Shaking his head, Gippal stuck his hands in his pockets before continuing his listless stroll towards the living room, mind clouded with the promise he'd made to the praetor earlier that day, over his apology. Half of him insisted that Baralai hadn't really believed him, that he probably wasn't expecting anything anyway. The same half also pointed out the (sadly truthful) point that it wasn't likely he'd think of anything creative anyway.

But at the same time, another part of him really wanted to do something special for the praetor. He hadn't exactly been an easy person to be around with the past couple of days, and if things kept up, who knew how tarnished his friendship with the praetor would be. He was going to fix it.

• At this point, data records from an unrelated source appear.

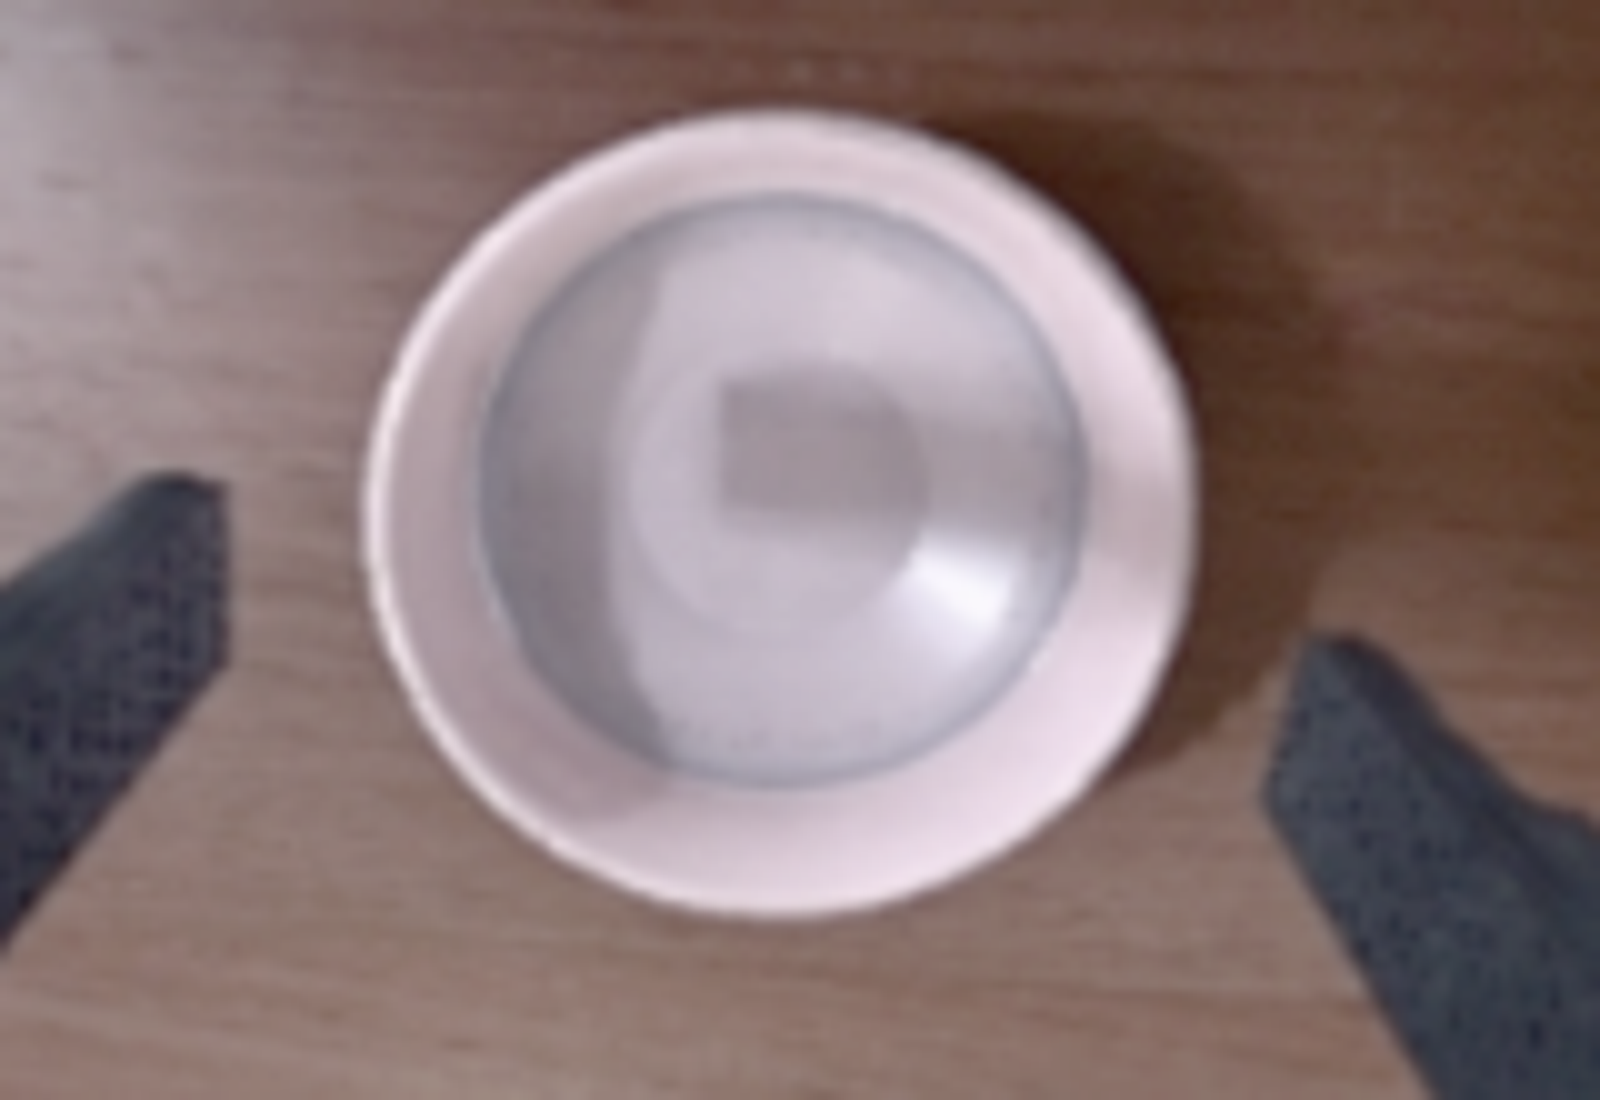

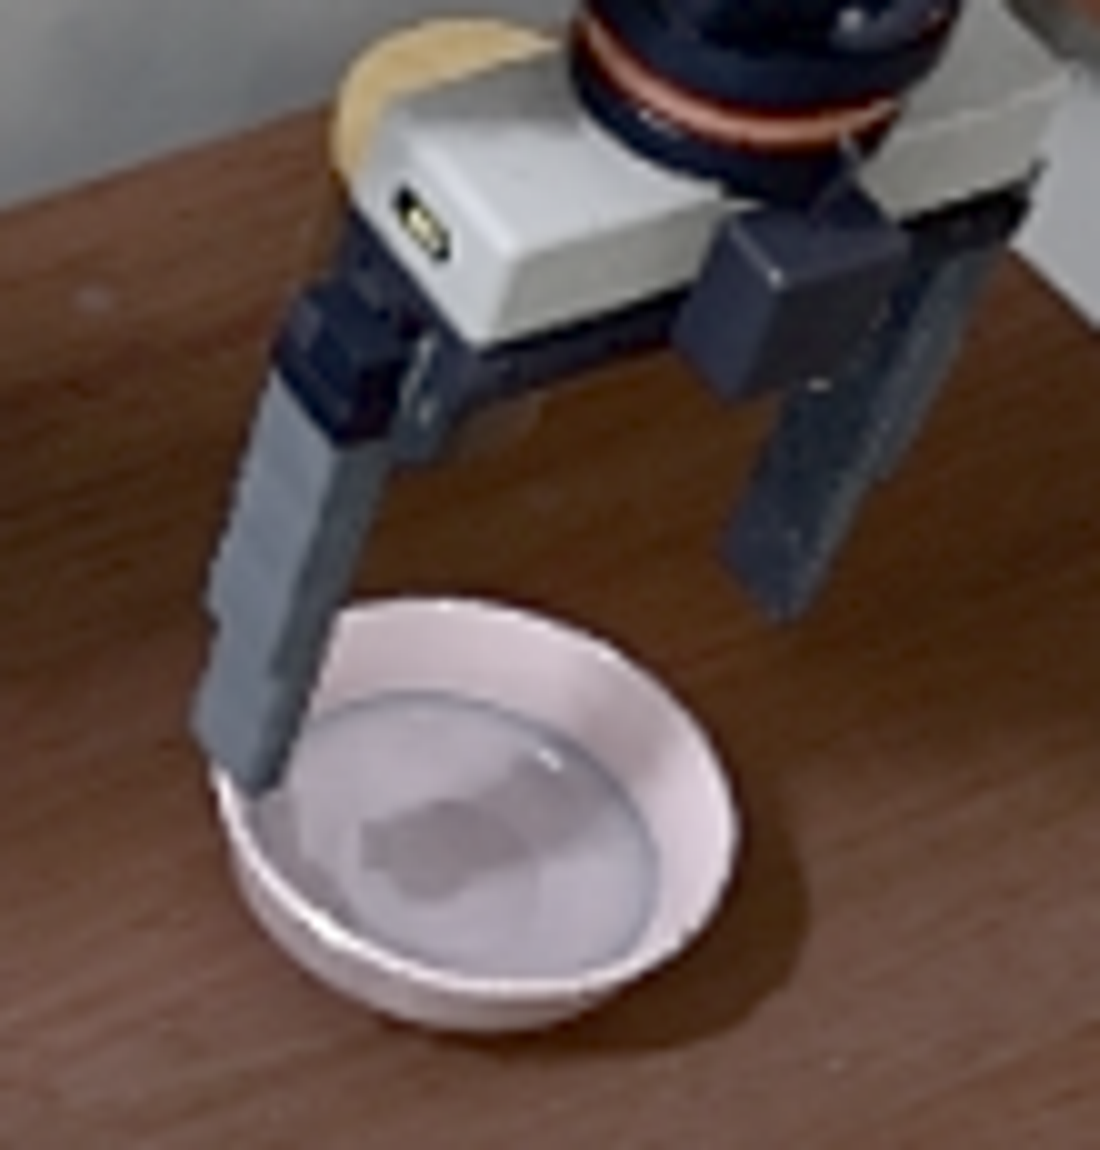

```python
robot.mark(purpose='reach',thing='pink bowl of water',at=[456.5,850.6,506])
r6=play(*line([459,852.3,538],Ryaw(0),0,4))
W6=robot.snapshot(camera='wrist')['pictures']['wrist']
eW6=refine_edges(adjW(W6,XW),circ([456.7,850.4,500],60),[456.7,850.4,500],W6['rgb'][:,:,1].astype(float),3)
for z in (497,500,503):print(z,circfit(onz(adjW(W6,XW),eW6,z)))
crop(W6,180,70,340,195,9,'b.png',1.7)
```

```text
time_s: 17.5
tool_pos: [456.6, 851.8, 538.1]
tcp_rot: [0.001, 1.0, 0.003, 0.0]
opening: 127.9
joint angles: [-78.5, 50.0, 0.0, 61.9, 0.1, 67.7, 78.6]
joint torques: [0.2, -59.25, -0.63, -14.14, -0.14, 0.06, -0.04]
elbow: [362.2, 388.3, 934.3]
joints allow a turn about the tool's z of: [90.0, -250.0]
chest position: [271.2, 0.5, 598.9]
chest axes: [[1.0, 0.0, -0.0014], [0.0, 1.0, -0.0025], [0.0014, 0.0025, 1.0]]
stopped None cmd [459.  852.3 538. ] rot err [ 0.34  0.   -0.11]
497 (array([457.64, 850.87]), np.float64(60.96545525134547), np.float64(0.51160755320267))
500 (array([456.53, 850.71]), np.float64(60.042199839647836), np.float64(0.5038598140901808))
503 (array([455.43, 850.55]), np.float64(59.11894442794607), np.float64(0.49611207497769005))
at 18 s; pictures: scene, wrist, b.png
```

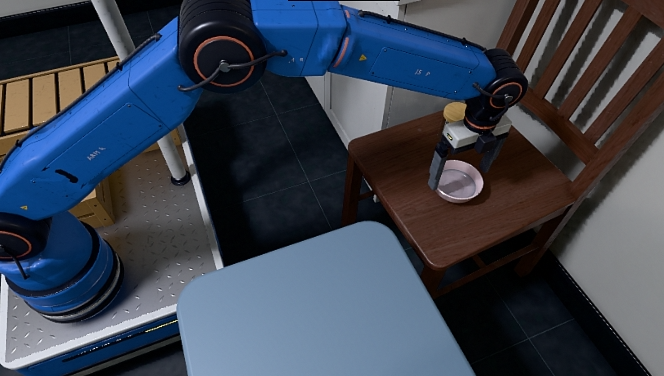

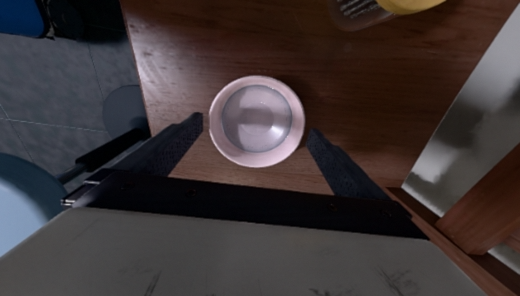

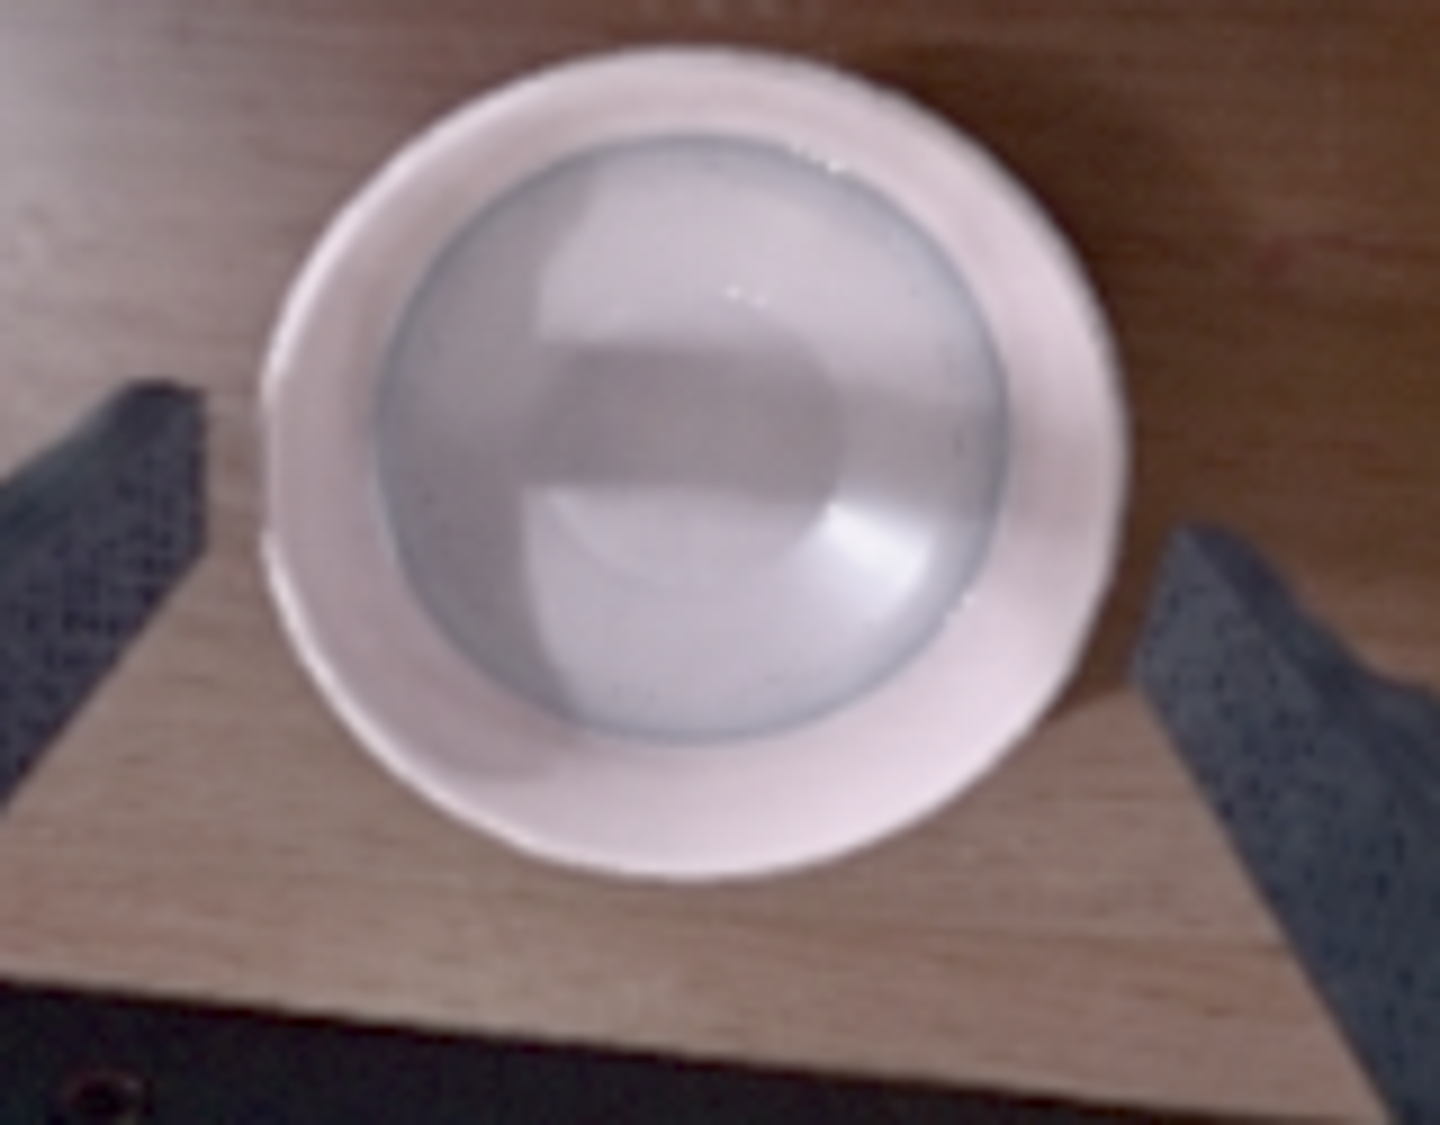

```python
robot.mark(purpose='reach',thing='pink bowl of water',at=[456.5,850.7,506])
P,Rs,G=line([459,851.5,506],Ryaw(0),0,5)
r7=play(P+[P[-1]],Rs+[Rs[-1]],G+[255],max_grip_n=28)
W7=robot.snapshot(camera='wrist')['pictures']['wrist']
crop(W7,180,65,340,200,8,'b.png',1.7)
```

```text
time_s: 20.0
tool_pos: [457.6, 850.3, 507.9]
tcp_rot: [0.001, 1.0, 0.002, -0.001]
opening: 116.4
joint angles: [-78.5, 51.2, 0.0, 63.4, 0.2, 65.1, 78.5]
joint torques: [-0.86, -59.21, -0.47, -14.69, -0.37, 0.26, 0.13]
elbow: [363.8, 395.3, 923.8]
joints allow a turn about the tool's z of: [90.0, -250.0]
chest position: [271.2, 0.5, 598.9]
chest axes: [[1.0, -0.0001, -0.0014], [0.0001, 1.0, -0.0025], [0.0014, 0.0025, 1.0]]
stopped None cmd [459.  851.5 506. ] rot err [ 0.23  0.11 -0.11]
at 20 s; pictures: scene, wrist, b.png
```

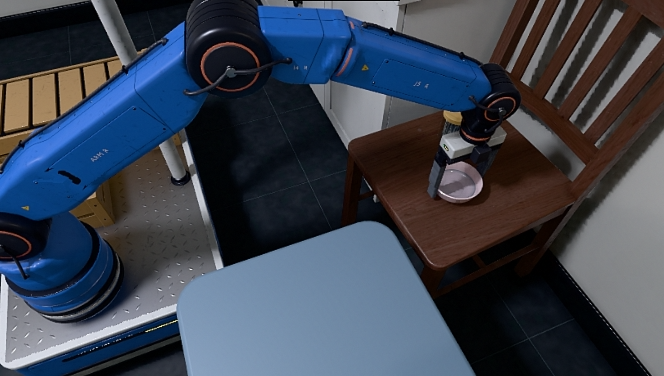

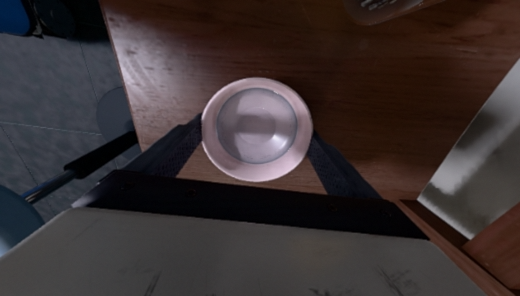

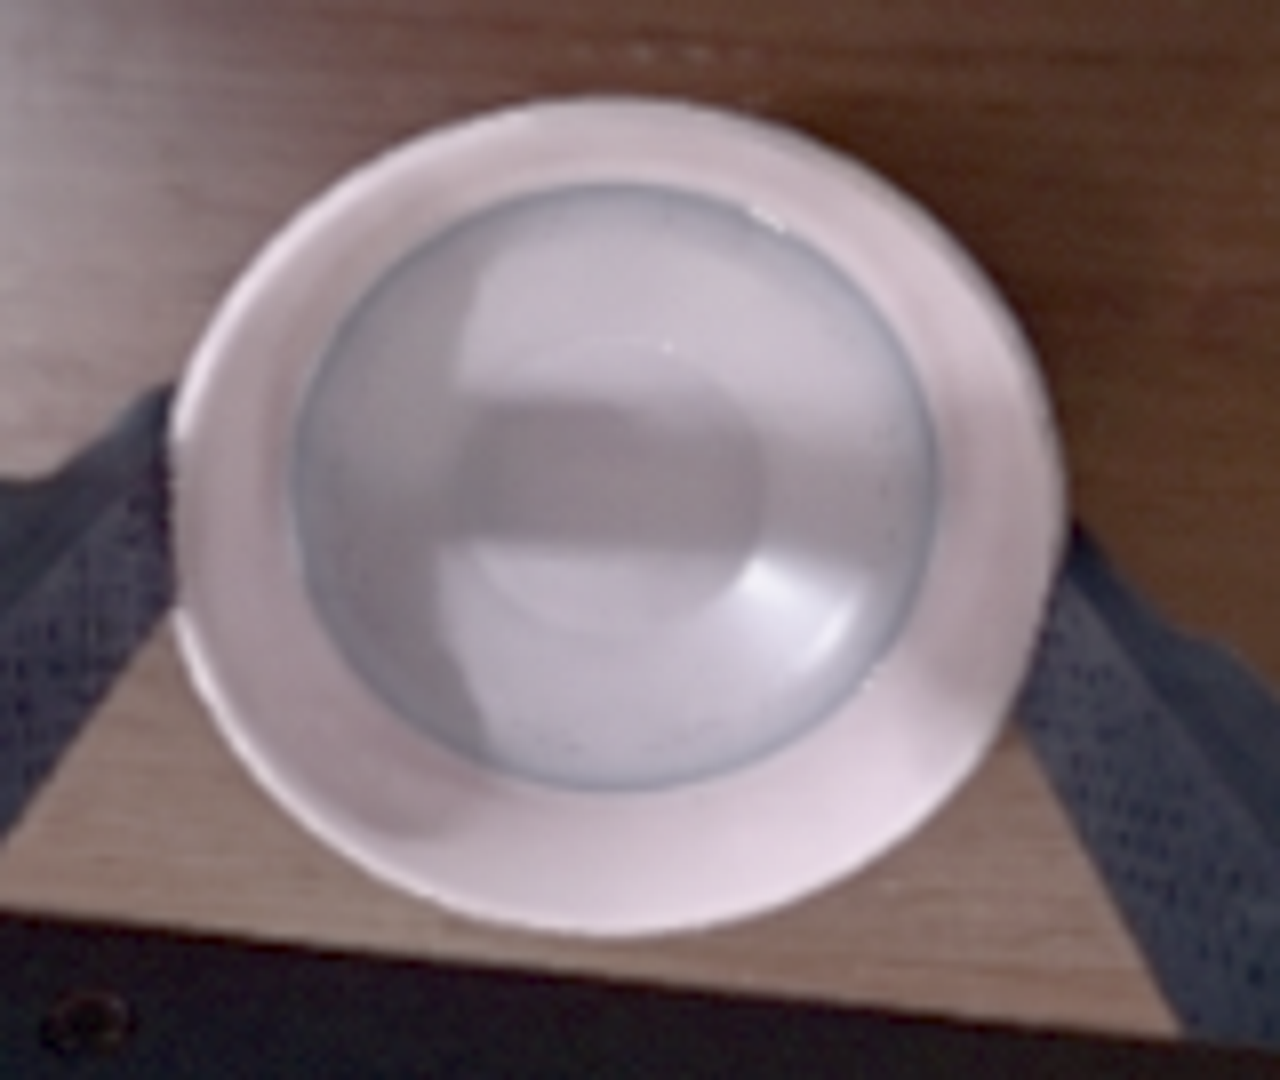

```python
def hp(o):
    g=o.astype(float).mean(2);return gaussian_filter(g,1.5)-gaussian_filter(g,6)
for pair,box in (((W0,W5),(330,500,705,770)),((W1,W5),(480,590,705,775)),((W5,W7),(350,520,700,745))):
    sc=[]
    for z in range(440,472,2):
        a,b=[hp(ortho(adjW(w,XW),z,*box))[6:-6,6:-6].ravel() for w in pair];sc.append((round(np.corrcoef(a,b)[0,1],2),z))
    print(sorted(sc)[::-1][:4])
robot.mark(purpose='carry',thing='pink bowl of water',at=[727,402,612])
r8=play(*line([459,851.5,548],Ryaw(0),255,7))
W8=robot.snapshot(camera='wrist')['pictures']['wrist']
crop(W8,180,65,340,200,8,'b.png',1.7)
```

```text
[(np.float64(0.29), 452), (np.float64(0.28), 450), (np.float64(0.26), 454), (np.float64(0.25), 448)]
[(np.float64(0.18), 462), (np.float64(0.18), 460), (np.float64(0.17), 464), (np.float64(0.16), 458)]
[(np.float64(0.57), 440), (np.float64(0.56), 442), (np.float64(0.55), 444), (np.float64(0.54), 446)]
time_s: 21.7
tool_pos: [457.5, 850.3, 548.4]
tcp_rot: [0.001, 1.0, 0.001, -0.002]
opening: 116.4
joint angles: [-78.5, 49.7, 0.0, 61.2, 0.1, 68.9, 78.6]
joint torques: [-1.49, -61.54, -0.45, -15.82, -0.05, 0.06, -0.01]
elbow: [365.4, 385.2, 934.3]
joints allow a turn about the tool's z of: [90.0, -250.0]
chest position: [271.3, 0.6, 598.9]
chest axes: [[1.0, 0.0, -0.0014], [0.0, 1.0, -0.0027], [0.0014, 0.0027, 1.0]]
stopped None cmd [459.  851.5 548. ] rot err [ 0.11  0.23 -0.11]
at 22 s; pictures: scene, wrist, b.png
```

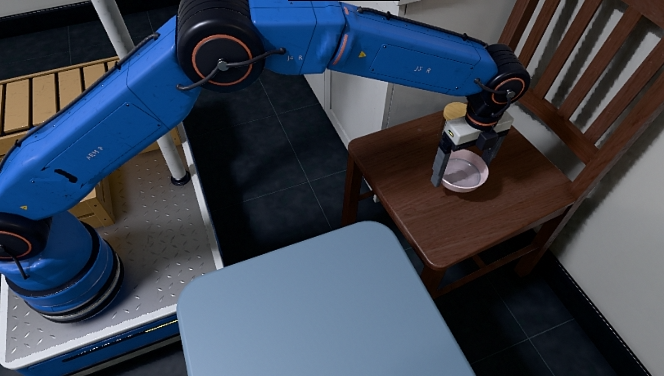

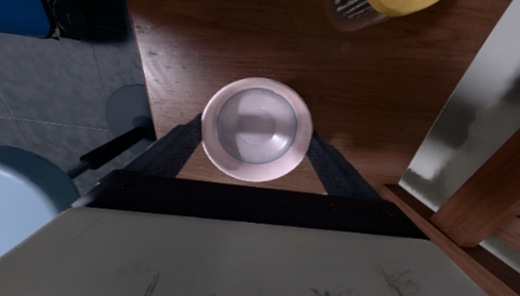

He didn't know why the emotion was so desperate. He just… wanted to. It bewildered him somewhat. Baralai was a friend, but Gippal had never been previously struck with such an urge to surprise a friend, mending relationships or not. Sure, he'd planned parties and such, but he hadn't agonized over planning them and perfecting them. Why was he so eager to prove something now?

Baralai was just a friend.

Then again, Baralai was turning out to be a… rather special friend.

Gippal swallowed, frowning; however, before he could start worrying with himself again, he choked on his lollipop.

Damn bonbon.

Cursing and sputtering as he pulled it out of his mouth with a small "pop", the blond fumed before something in his memory triggered and his eyes softened, gazing at the red sphere. His anger faded immediately (as it seemed to have been doing a lot lately; if he didn't know any better, he'd say he was going through a male version of PMS, as odd and horrifying as it would seem). He was actually partially grateful the stupid piece of candy had nearly gorged him to death. It had stopped him from the start of another argument with himself over Baralai, which was something he had just promised to himself an hour ago that he'd stop doing.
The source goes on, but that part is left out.